Эти два аргумента крыть было нечем, да Герман и не пытался. Ведь под угрозу был поставлен его собственный сан. Да что сан — жизнь. Он и сопротивлялся теперь лишь затем, чтобы сохранить то возможное, что еще можно было уберечь.
— И кого же ты собираешься судить, сын мой? — вкрадчиво осведомился патриарх.
— Я?! — удивился Ватацис. — Я — никого. Полагаю, что до суда дело дойти не успеет. Достаточно только представить, как взовьется константинопольская чернь, если я выведу его на улицы и скажу, что этот человек хотел подло умертвить воеводу русичей, который вместе со мной только что спас город! А если я скажу, что он сознался, и назову имена, то что толпа сделает со всеми ними?
— Ты пойдешь на это?
— Мне хватает и иных забот, — вздохнул Иоанн. — Венецианцы и рыцари-крестоносцы по-прежнему угрожают городу. Поэтому мне бы хотелось решить все гораздо проще. Как-никак, оба отравителя имеют духовное звание, к тому же по счастливой случайности все-таки никто не умер, а потому я лучше отдал бы их на строгий духовный суд константинопольского патриарха.
— Да, это самый простой способ, который был бы удобен для всех, — подтвердил Герман.
— Пожалуй, я так и сделаю… на другой день после того, как русский владыка Мефодий станет патриархом. Да и воевода Вячеслав пообещал мне помочь разделаться с врагами только при условии, что благодарственный молебен о его победе отслужит сам патриарх. Отслужит и благословит его.
— Я готов, — кротко склонил голову Герман.
— Я не думаю, что Вячеслав согласится принять благословение от тебя, — насмешливо хмыкнул Иоанн. — Ему нужно, чтобы к нему прикоснулась длань патриарха всея Руси Мефодия I.
Герман прикусил губу и с тяжким вздохом произнес:
— Я представляю всего-навсего власть духовную, а потому не могу противиться повелению императора, пусть и будущего.
— Это тебе рассказал сам Ватацис? — спросил Константин.
— И с непременным условием клятвы на кресте, что все то, о чем мы узнали от схваченных монахов, останется тайной, которую можно будет открыть лишь после смерти.
— После смерти Германа? — уточнил Константин.

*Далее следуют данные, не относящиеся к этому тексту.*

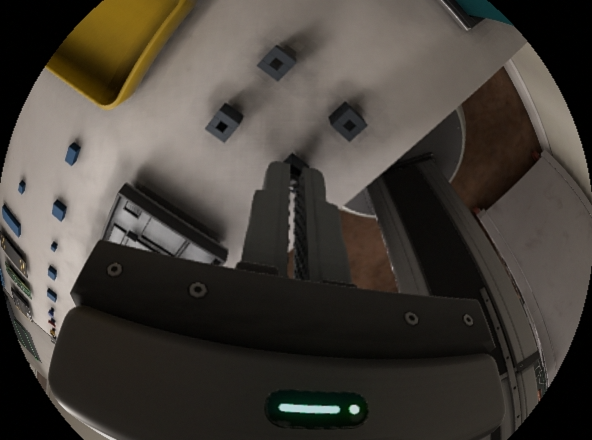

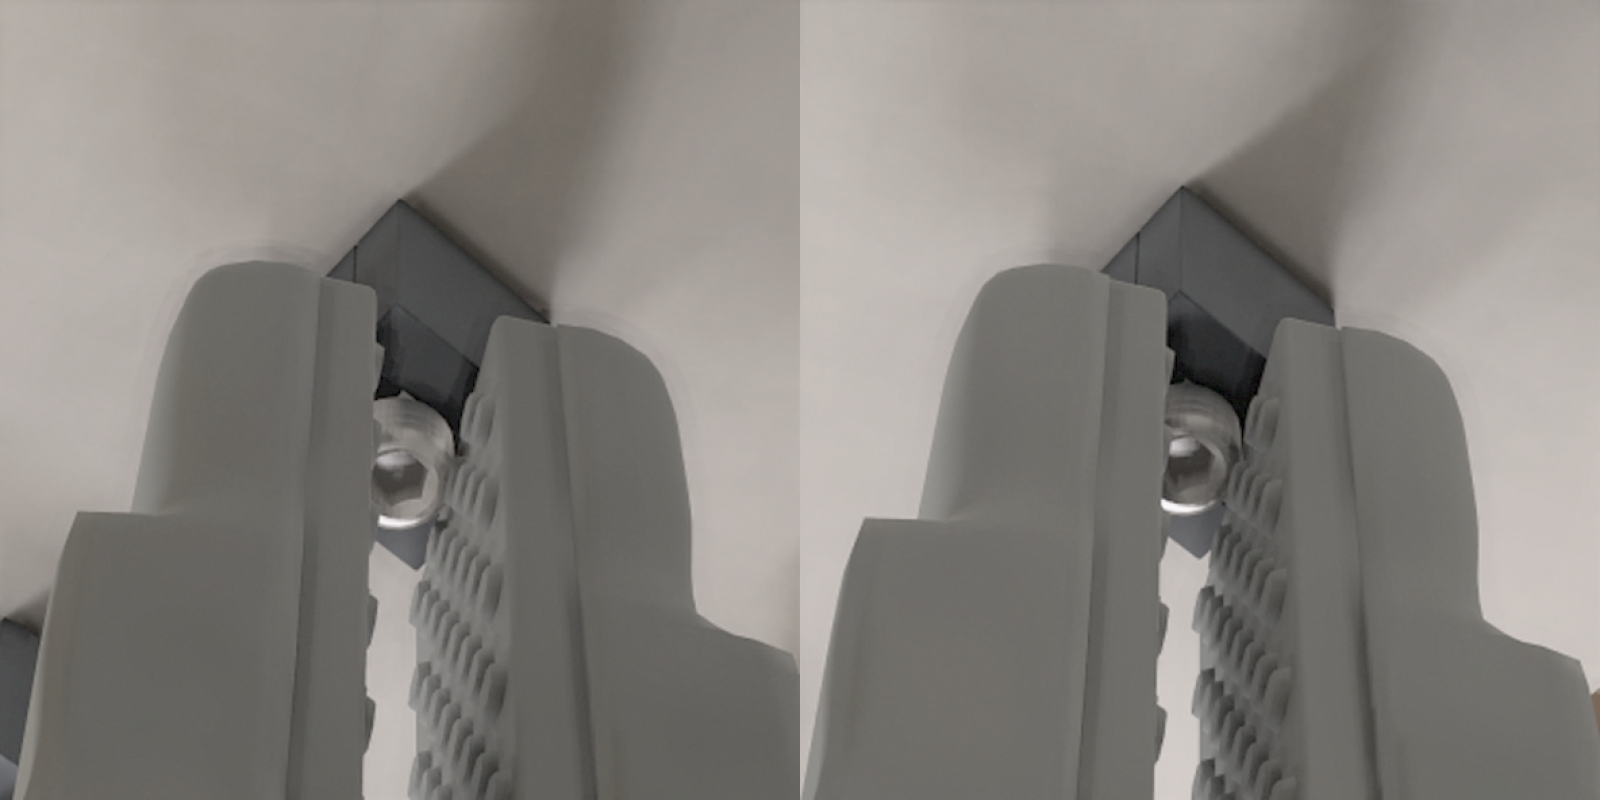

— Именно, — кивнул воевода. — Кстати, когда мы уже отплывали, Герман все-таки попытался меня благословить. Даже руку для поцелуя протянул, — зло усмехнулся воевода.
— А ты?
— А я, — Вячеслав чуть помешкал, но затем, покосившись в сторону Святослава, решил, что лучше не цитировать произнесенный им ответ, и кратко произнес: — Я отказался.
— А он? — не унимался Константин.
— Он, — воевода насмешливо хмыкнул. — Он утерся.